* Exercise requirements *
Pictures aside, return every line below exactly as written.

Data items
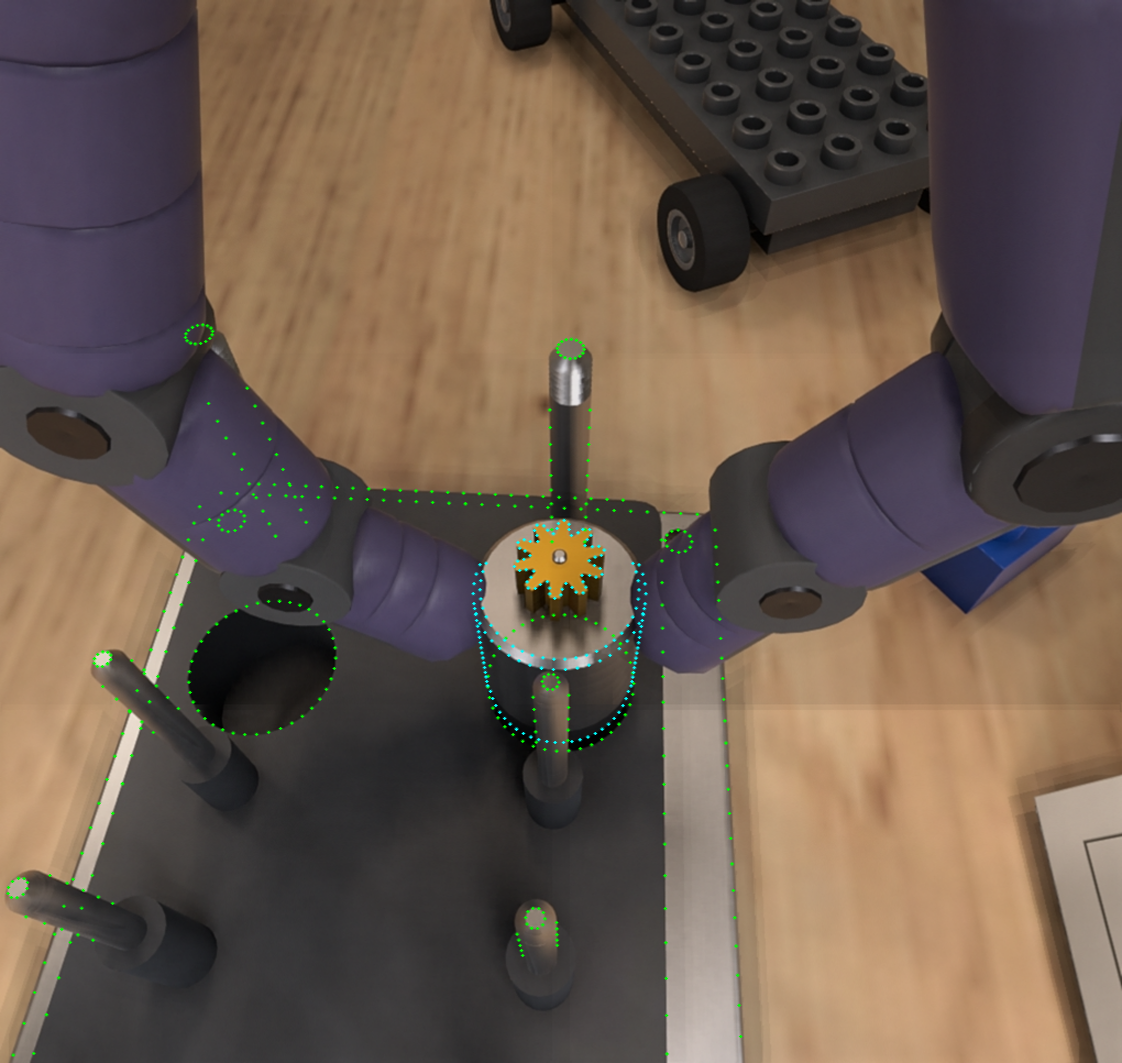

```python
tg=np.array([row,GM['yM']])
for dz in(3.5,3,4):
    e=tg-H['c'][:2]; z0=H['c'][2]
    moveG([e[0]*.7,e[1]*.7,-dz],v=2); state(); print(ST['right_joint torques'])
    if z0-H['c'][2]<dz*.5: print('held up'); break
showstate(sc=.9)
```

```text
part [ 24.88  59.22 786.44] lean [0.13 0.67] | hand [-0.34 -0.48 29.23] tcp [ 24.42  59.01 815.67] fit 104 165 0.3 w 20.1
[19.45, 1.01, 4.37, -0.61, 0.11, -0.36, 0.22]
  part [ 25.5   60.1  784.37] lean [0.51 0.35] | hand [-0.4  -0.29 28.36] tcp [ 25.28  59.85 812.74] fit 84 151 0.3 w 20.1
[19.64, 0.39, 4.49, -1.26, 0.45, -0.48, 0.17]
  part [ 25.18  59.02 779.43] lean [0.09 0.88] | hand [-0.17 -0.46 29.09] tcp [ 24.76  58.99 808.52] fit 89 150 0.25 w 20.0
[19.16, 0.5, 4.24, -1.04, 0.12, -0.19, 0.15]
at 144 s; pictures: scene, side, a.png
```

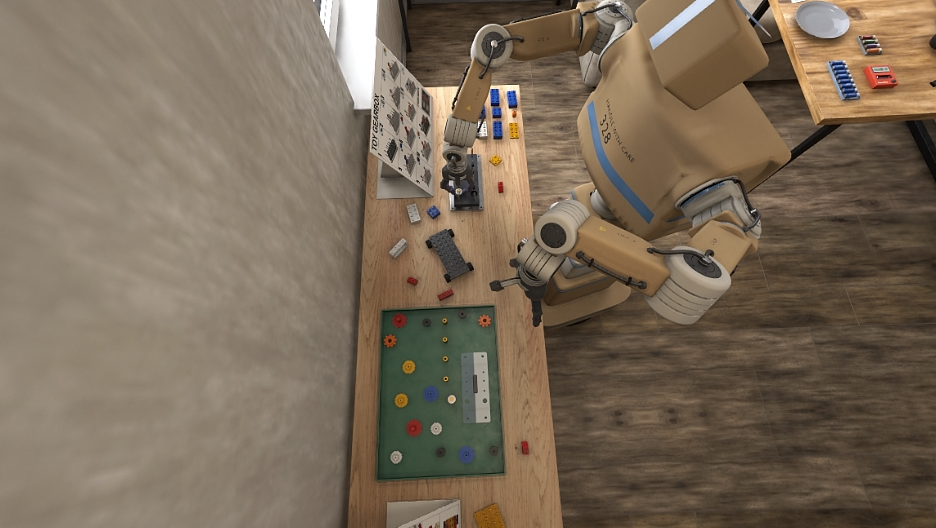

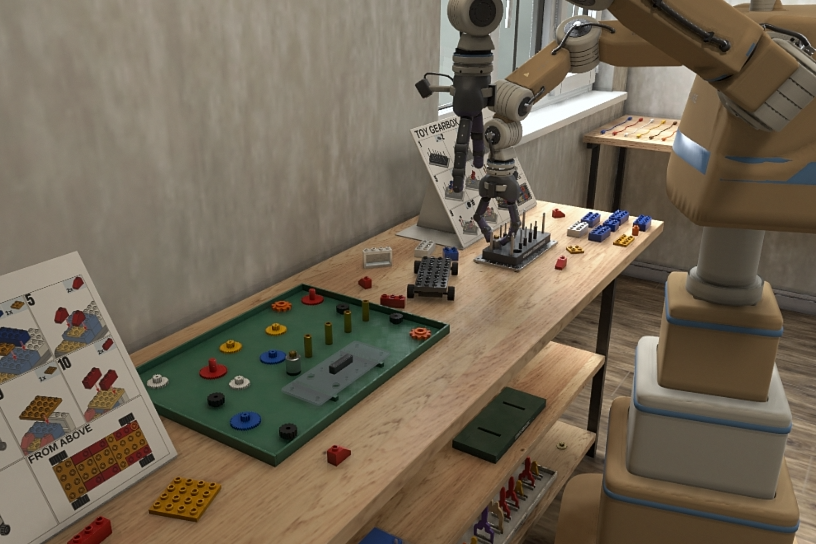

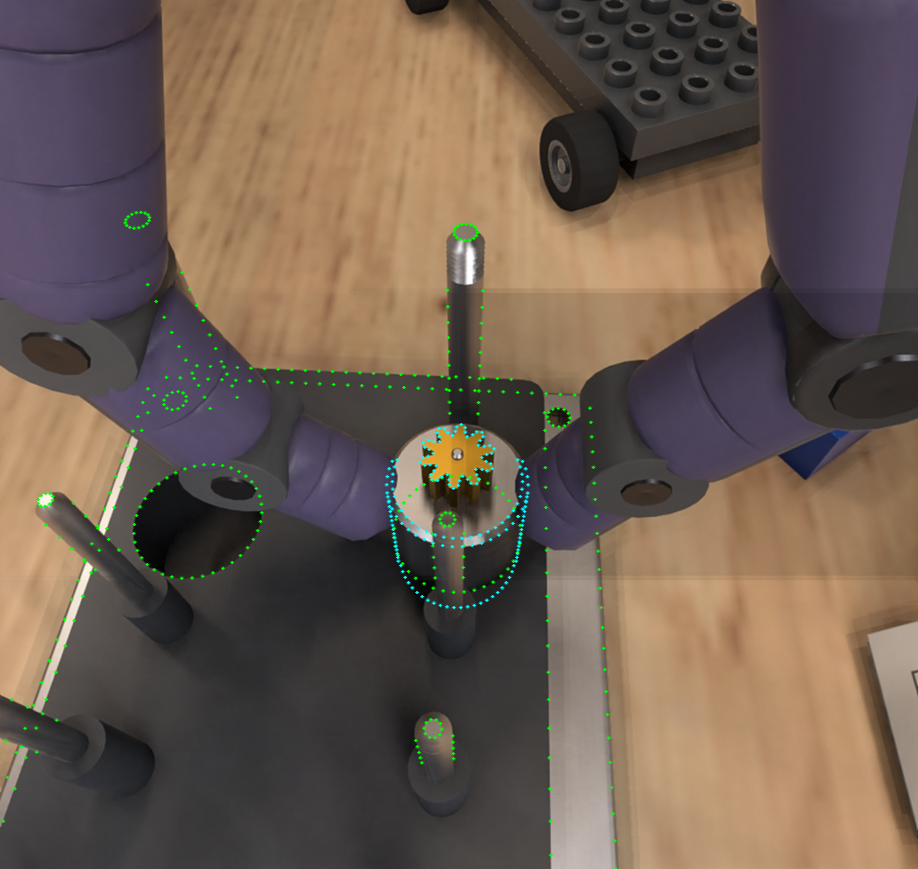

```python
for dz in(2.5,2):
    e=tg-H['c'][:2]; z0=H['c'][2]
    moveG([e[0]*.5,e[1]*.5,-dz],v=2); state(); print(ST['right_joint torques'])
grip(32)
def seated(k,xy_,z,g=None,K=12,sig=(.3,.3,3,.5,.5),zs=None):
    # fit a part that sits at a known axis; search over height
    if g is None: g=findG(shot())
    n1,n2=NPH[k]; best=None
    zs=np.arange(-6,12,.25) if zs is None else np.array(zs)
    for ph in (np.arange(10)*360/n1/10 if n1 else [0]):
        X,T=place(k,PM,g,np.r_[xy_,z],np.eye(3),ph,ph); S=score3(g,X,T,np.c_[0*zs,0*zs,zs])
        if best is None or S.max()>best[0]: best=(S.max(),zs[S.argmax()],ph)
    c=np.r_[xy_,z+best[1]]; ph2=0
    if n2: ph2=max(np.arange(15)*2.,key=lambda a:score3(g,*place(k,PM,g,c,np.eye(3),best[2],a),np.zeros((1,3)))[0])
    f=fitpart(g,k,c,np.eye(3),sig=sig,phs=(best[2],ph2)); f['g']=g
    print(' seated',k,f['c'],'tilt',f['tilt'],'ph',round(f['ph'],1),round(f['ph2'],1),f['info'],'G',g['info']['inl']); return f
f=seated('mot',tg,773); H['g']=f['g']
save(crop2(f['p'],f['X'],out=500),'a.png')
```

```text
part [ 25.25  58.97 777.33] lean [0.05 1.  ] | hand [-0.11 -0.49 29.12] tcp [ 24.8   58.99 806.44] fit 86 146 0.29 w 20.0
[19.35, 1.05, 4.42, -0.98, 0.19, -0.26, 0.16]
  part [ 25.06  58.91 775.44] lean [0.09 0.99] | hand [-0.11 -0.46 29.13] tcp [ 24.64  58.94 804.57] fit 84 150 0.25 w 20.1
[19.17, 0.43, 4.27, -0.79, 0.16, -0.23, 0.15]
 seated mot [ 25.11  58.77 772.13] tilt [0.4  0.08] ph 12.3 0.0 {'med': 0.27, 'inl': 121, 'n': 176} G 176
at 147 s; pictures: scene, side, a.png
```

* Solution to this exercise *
```python
tg=np.array([row,GM['yM']])
for dz in(3.5,3,4):
    e=tg-H['c'][:2]; z0=H['c'][2]
    moveG([e[0]*.7,e[1]*.7,-dz],v=2); state(); print(ST['right_joint torques'])
    if z0-H['c'][2]<dz*.5: print('held up'); break
showstate(sc=.9)
```

```text
part [ 24.88  59.22 786.44] lean [0.13 0.67] | hand [-0.34 -0.48 29.23] tcp [ 24.42  59.01 815.67] fit 104 165 0.3 w 20.1
[19.45, 1.01, 4.37, -0.61, 0.11, -0.36, 0.22]
  part [ 25.5   60.1  784.37] lean [0.51 0.35] | hand [-0.4  -0.29 28.36] tcp [ 25.28  59.85 812.74] fit 84 151 0.3 w 20.1
[19.64, 0.39, 4.49, -1.26, 0.45, -0.48, 0.17]
  part [ 25.18  59.02 779.43] lean [0.09 0.88] | hand [-0.17 -0.46 29.09] tcp [ 24.76  58.99 808.52] fit 89 150 0.25 w 20.0
[19.16, 0.5, 4.24, -1.04, 0.12, -0.19, 0.15]
at 144 s; pictures: scene, side, a.png
```




```python
for dz in(2.5,2):
    e=tg-H['c'][:2]; z0=H['c'][2]
    moveG([e[0]*.5,e[1]*.5,-dz],v=2); state(); print(ST['right_joint torques'])
grip(32)
def seated(k,xy_,z,g=None,K=12,sig=(.3,.3,3,.5,.5),zs=None):
    # fit a part that sits at a known axis; search over height
    if g is None: g=findG(shot())
    n1,n2=NPH[k]; best=None
    zs=np.arange(-6,12,.25) if zs is None else np.array(zs)
    for ph in (np.arange(10)*360/n1/10 if n1 else [0]):
        X,T=place(k,PM,g,np.r_[xy_,z],np.eye(3),ph,ph); S=score3(g,X,T,np.c_[0*zs,0*zs,zs])
        if best is None or S.max()>best[0]: best=(S.max(),zs[S.argmax()],ph)
    c=np.r_[xy_,z+best[1]]; ph2=0
    if n2: ph2=max(np.arange(15)*2.,key=lambda a:score3(g,*place(k,PM,g,c,np.eye(3),best[2],a),np.zeros((1,3)))[0])
    f=fitpart(g,k,c,np.eye(3),sig=sig,phs=(best[2],ph2)); f['g']=g
    print(' seated',k,f['c'],'tilt',f['tilt'],'ph',round(f['ph'],1),round(f['ph2'],1),f['info'],'G',g['info']['inl']); return f
f=seated('mot',tg,773); H['g']=f['g']
save(crop2(f['p'],f['X'],out=500),'a.png')
```

```text
part [ 25.25  58.97 777.33] lean [0.05 1.  ] | hand [-0.11 -0.49 29.12] tcp [ 24.8   58.99 806.44] fit 86 146 0.29 w 20.0
[19.35, 1.05, 4.42, -0.98, 0.19, -0.26, 0.16]
  part [ 25.06  58.91 775.44] lean [0.09 0.99] | hand [-0.11 -0.46 29.13] tcp [ 24.64  58.94 804.57] fit 84 150 0.25 w 20.1
[19.17, 0.43, 4.27, -0.79, 0.16, -0.23, 0.15]
 seated mot [ 25.11  58.77 772.13] tilt [0.4  0.08] ph 12.3 0.0 {'med': 0.27, 'inl': 121, 'n': 176} G 176
at 147 s; pictures: scene, side, a.png
```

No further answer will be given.